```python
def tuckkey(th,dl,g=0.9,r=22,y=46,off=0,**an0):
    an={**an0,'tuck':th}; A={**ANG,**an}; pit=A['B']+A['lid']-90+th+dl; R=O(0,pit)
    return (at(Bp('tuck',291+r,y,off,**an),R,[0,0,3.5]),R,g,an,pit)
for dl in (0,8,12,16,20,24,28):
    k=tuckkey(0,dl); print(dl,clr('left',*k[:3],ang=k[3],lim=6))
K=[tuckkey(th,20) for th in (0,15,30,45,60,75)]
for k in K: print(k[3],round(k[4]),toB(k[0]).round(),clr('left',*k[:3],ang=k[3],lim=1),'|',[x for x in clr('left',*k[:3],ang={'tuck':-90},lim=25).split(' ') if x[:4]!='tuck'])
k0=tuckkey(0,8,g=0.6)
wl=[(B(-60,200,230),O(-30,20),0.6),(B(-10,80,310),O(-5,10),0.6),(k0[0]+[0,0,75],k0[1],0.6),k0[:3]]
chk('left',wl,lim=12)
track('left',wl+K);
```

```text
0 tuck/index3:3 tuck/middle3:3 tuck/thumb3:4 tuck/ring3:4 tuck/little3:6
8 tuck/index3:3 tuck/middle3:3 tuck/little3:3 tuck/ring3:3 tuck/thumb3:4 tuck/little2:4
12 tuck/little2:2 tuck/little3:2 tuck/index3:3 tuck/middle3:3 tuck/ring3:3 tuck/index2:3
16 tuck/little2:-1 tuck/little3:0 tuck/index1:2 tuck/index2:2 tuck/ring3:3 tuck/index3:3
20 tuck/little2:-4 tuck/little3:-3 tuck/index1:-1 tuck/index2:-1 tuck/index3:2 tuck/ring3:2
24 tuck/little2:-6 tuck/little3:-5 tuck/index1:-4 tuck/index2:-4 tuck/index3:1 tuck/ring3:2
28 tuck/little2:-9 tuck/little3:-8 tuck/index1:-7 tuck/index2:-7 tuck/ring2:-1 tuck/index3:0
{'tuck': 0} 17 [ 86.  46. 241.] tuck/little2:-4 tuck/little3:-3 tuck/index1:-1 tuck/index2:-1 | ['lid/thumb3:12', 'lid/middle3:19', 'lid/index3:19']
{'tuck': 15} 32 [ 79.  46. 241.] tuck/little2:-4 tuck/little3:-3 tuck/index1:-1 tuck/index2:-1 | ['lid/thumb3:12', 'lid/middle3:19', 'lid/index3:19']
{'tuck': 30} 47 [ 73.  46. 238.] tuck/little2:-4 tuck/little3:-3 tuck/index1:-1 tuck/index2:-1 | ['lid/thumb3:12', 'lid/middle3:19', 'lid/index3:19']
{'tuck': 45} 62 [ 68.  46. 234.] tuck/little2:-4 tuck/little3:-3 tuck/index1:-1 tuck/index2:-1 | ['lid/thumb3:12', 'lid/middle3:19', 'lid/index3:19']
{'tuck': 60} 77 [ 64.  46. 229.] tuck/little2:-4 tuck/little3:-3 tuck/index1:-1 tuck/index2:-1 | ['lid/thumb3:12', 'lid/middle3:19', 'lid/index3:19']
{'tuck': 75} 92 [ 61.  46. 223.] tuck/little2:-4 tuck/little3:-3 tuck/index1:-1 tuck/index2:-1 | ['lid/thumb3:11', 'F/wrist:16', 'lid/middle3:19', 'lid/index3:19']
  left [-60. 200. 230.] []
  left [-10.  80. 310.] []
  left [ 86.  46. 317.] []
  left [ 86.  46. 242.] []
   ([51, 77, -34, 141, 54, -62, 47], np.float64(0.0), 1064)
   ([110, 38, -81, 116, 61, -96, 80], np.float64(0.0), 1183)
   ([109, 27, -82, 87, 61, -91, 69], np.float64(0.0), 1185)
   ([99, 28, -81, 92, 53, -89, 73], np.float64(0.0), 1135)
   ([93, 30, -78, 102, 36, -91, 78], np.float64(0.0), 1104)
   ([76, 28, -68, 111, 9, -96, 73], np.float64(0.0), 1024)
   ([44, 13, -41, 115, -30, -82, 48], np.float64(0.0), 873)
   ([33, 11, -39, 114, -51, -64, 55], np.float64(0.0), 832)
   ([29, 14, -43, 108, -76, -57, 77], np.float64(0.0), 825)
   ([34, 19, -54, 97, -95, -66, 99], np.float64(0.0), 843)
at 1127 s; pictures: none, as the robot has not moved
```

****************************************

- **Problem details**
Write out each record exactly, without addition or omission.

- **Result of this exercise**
```python
def tuckkey(th,dl,g=0.9,r=22,y=46,off=0,**an0):
    an={**an0,'tuck':th}; A={**ANG,**an}; pit=A['B']+A['lid']-90+th+dl; R=O(0,pit)
    return (at(Bp('tuck',291+r,y,off,**an),R,[0,0,3.5]),R,g,an,pit)
for dl in (0,8,12,16,20,24,28):
    k=tuckkey(0,dl); print(dl,clr('left',*k[:3],ang=k[3],lim=6))
K=[tuckkey(th,20) for th in (0,15,30,45,60,75)]
for k in K: print(k[3],round(k[4]),toB(k[0]).round(),clr('left',*k[:3],ang=k[3],lim=1),'|',[x for x in clr('left',*k[:3],ang={'tuck':-90},lim=25).split(' ') if x[:4]!='tuck'])
k0=tuckkey(0,8,g=0.6)
wl=[(B(-60,200,230),O(-30,20),0.6),(B(-10,80,310),O(-5,10),0.6),(k0[0]+[0,0,75],k0[1],0.6),k0[:3]]
chk('left',wl,lim=12)
track('left',wl+K);
```

```text
0 tuck/index3:3 tuck/middle3:3 tuck/thumb3:4 tuck/ring3:4 tuck/little3:6
8 tuck/index3:3 tuck/middle3:3 tuck/little3:3 tuck/ring3:3 tuck/thumb3:4 tuck/little2:4
12 tuck/little2:2 tuck/little3:2 tuck/index3:3 tuck/middle3:3 tuck/ring3:3 tuck/index2:3
16 tuck/little2:-1 tuck/little3:0 tuck/index1:2 tuck/index2:2 tuck/ring3:3 tuck/index3:3
20 tuck/little2:-4 tuck/little3:-3 tuck/index1:-1 tuck/index2:-1 tuck/index3:2 tuck/ring3:2
24 tuck/little2:-6 tuck/little3:-5 tuck/index1:-4 tuck/index2:-4 tuck/index3:1 tuck/ring3:2
28 tuck/little2:-9 tuck/little3:-8 tuck/index1:-7 tuck/index2:-7 tuck/ring2:-1 tuck/index3:0
{'tuck': 0} 17 [ 86.  46. 241.] tuck/little2:-4 tuck/little3:-3 tuck/index1:-1 tuck/index2:-1 | ['lid/thumb3:12', 'lid/middle3:19', 'lid/index3:19']
{'tuck': 15} 32 [ 79.  46. 241.] tuck/little2:-4 tuck/little3:-3 tuck/index1:-1 tuck/index2:-1 | ['lid/thumb3:12', 'lid/middle3:19', 'lid/index3:19']
{'tuck': 30} 47 [ 73.  46. 238.] tuck/little2:-4 tuck/little3:-3 tuck/index1:-1 tuck/index2:-1 | ['lid/thumb3:12', 'lid/middle3:19', 'lid/index3:19']
{'tuck': 45} 62 [ 68.  46. 234.] tuck/little2:-4 tuck/little3:-3 tuck/index1:-1 tuck/index2:-1 | ['lid/thumb3:12', 'lid/middle3:19', 'lid/index3:19']
{'tuck': 60} 77 [ 64.  46. 229.] tuck/little2:-4 tuck/little3:-3 tuck/index1:-1 tuck/index2:-1 | ['lid/thumb3:12', 'lid/middle3:19', 'lid/index3:19']
{'tuck': 75} 92 [ 61.  46. 223.] tuck/little2:-4 tuck/little3:-3 tuck/index1:-1 tuck/index2:-1 | ['lid/thumb3:11', 'F/wrist:16', 'lid/middle3:19', 'lid/index3:19']
  left [-60. 200. 230.] []
  left [-10.  80. 310.] []
  left [ 86.  46. 317.] []
  left [ 86.  46. 242.] []
   ([51, 77, -34, 141, 54, -62, 47], np.float64(0.0), 1064)
   ([110, 38, -81, 116, 61, -96, 80], np.float64(0.0), 1183)
   ([109, 27, -82, 87, 61, -91, 69], np.float64(0.0), 1185)
   ([99, 28, -81, 92, 53, -89, 73], np.float64(0.0), 1135)
   ([93, 30, -78, 102, 36, -91, 78], np.float64(0.0), 1104)
   ([76, 28, -68, 111, 9, -96, 73], np.float64(0.0), 1024)
   ([44, 13, -41, 115, -30, -82, 48], np.float64(0.0), 873)
   ([33, 11, -39, 114, -51, -64, 55], np.float64(0.0), 832)
   ([29, 14, -43, 108, -76, -57, 77], np.float64(0.0), 825)
   ([34, 19, -54, 97, -95, -66, 99], np.float64(0.0), 843)
at 1127 s; pictures: none, as the robot has not moved
```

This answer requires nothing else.